Table 6 shows the confidence interval (95%) of relative errors of the sensors’ dataset calibrated using the ExtRa-Trees model with (as seen in
Figure 20) and without sensor exposition time as an input parameter, as well as the confidence interval achieved via the linear-regression calibration.
The information presented in
Table 6 suggests that the use of the continuous exposure time of the sensor might be an important input parameter in machine learning algorithms for error reduction in long terms measurements.

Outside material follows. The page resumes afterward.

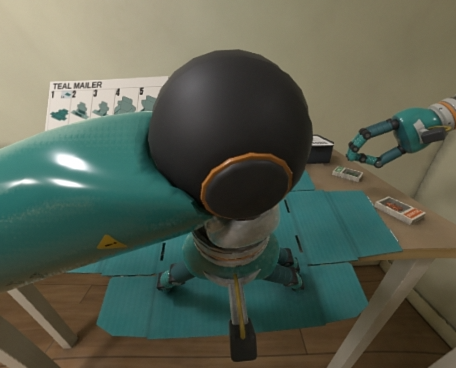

Although the achieved results can be considered satisfactory, they were calculated using the training/testing dataset split relation of 1:4 (20%/80%). As each sensor has its own exposure time, therefore, the absolute sizes of each test subset also differ in length. To ensure that the heterogeneity of the exposure time of the sensors may have interfered with the performance metrics of the algorithm, we calculated the dependence between the total exposition time of the sensors in hours (see
Table 3) and the root mean squared error of the sensors (see
Table 4). As a result, we identified a p-value greater than 0.4 (r = 0.1987, N = 14), pointing out that there is no statistical significance between the changes observed in the values of these variables. Once the total exposition time of the sensors presented no relation with the obtained accuracy metrics, further analyses were made to assess the influence of the relative size of the training datasets on the model accuracy. Other “training vs. test” subset size relations were tested, as follows: 10/90, 33/67, 50/50, 67/33 and 80/20. To summarize this analysis, the MAE and RMSE were the only parameters considered. The influence of the training vs. testing ratio on accuracy metrics for the evaluated sensors is presented in
Figure 26.
It is noted that increasing the training subset’s relative size to, and beyond, 50%, both the MAE and RMSE metrics tend to stabilize the error mitigation rate. The error reduction saturation at larger training datasets might be explained due to an overfitting-like effect since the validation dataset is smaller. This phenomenon was not observed in the indoor experiment due to its short duration and, perhaps, due to the more stable environmental parameters which could be satisfactorily sampled with fewer data points, then reaching the optimal error reduction.